No, let us use a biblical definition of idolatry: "You shall not make for yourself a carved image, or any likeness of anything that is in heaven above, or that is in the earth beneath, or that is in the water under the earth."

There is a reason that the earliest Christian art refused to depict God. Your faith just isn't all that ancient.

God provided His Church with divinely appointed images, which are all we need: the Sacraments/Mysteries. Jesus' likeness is not found in the imaginations of icon painters, but in the bread broken, and the cup poured.

The ancient temple and even the ark of the covenant featured imagery. Christ even likens himself to the bronze serpent

>There is a reason that the earliest Christian art refused to depict God.
Early Christian art generally depicts Christ. God chose to make himself physical and visible

>Orthodox perspective
Into the trash it goes

Westerners love to play "eastern religion of the year." Remember when everyone was pretending to be Tibetan Buddhists?
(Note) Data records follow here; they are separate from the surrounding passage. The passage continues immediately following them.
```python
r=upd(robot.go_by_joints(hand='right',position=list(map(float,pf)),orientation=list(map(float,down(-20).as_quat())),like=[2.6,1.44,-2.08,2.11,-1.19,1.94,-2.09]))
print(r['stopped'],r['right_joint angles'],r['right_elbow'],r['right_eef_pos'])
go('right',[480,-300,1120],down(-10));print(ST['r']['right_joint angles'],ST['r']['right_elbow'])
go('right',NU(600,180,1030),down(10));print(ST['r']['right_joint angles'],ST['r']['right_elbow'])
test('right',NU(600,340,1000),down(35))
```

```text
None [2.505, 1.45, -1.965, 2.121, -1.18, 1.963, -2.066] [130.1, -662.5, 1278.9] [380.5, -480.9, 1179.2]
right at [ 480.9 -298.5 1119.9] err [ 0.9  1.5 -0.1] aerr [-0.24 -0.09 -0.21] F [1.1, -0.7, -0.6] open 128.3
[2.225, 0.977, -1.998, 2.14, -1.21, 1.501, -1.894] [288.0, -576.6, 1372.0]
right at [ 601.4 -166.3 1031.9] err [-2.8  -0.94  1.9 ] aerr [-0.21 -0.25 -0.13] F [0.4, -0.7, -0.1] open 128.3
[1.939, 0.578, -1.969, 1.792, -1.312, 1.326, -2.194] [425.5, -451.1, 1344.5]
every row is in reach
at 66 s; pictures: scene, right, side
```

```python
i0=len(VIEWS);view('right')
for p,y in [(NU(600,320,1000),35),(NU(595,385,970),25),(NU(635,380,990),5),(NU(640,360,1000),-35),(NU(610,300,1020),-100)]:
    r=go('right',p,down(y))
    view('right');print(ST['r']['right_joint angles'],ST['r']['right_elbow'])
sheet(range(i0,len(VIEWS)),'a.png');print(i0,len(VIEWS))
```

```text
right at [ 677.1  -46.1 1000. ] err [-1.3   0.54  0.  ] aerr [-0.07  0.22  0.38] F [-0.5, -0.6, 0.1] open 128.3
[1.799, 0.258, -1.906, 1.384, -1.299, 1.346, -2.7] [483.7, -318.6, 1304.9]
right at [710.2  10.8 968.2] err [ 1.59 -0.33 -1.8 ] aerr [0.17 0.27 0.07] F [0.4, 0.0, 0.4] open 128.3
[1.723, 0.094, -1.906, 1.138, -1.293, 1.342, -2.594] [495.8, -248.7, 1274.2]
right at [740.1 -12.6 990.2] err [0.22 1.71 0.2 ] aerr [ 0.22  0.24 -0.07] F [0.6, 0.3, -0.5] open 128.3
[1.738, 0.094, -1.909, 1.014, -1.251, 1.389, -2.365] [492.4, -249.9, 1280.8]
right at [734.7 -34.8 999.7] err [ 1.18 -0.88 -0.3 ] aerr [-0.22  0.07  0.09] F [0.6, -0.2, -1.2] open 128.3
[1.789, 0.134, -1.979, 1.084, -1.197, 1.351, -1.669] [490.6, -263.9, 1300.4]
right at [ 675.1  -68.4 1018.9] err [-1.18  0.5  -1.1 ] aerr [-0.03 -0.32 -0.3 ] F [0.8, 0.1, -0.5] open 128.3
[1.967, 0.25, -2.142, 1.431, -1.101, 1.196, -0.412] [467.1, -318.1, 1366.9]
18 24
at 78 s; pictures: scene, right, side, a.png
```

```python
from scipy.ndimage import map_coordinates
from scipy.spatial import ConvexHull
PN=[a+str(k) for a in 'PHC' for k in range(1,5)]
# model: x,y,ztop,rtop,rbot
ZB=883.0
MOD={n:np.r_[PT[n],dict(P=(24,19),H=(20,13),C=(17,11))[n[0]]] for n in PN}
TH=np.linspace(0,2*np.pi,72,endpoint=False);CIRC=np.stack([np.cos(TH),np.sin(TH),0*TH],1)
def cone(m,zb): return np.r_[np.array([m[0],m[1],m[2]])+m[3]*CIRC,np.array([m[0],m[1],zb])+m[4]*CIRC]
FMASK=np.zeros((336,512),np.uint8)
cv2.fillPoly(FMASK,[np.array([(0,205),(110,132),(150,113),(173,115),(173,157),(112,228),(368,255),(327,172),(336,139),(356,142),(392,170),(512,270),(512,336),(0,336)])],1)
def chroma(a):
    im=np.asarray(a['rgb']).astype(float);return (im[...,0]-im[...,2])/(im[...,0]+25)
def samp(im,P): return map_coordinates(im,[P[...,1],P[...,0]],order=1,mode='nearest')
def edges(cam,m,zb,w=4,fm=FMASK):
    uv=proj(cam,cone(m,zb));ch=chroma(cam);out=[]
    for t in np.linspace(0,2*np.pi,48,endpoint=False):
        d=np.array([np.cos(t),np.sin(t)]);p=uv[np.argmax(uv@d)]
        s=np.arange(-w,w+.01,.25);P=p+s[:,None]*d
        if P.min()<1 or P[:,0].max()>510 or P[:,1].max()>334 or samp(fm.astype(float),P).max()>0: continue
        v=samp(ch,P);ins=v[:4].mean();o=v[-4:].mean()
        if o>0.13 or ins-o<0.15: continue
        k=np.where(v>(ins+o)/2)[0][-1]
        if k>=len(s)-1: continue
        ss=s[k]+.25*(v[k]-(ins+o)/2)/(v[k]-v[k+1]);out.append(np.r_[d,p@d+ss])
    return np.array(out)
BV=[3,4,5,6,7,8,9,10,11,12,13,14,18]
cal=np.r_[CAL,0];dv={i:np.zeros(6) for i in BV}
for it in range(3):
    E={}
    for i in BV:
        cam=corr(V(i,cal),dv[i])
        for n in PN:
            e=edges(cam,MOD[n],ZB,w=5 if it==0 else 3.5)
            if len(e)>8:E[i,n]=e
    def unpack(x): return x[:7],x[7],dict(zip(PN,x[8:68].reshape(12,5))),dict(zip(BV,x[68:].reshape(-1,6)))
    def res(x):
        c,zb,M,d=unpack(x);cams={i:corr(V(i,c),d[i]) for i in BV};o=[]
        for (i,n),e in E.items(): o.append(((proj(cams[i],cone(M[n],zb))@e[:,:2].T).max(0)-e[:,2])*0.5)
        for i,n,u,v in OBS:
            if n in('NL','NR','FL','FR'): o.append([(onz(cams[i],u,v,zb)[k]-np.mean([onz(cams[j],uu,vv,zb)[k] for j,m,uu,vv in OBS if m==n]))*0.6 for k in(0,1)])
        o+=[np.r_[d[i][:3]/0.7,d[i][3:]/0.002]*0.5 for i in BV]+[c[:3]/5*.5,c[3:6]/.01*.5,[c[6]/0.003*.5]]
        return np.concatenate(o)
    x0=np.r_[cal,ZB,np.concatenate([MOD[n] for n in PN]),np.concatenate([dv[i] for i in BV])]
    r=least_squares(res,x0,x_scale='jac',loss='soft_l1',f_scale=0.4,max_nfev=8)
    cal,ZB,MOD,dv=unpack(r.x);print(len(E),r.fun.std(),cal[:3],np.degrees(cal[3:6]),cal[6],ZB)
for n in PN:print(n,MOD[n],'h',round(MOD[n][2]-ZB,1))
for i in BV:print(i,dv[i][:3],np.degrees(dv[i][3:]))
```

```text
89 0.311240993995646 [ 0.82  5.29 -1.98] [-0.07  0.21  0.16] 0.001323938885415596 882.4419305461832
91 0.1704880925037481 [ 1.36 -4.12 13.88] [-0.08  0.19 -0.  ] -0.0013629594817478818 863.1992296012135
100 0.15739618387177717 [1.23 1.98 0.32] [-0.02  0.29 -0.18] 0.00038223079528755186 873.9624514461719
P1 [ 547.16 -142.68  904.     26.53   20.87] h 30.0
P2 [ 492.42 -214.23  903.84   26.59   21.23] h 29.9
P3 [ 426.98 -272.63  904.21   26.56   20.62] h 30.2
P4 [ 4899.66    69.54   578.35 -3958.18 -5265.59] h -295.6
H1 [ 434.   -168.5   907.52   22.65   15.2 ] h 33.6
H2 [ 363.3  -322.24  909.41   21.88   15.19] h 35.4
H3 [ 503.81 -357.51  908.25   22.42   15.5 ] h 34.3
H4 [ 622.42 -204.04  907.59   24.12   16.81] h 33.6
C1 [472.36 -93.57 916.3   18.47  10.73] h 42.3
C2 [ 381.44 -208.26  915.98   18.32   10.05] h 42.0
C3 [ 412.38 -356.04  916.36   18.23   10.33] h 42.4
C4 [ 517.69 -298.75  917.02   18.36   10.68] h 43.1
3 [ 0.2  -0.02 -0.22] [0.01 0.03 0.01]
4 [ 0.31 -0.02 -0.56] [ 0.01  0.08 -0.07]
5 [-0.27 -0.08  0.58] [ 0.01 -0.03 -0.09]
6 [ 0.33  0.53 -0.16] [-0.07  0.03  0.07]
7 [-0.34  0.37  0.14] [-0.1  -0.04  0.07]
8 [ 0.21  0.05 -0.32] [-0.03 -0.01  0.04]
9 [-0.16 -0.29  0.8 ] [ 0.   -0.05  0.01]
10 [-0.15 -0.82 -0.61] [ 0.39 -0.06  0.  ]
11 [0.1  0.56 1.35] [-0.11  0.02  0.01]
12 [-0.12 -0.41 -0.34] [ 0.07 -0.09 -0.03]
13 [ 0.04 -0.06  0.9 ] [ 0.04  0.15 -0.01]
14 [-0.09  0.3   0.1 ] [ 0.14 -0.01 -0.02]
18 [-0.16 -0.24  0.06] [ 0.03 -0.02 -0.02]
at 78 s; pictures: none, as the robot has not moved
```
Fun times.

I'm actually Orthodox. Orthodoxy is a catholic religion, and was followed in the West for a long time before being displaced by rationalism and the Donation of Constantine. Orthodoxy is eastern in the sense that the original Christisnity is

>ἄζυμος is used by itself in reference to unleavened bread.
So? That does not in any way imply that ἄρτον means specifically leavened bread. You have a simple Artos used when Jesus is discussing the showbread in Matthew 12, and those are unleavened, are you implying they were in fact leavened simply because he doesn't specify that they were unleavened?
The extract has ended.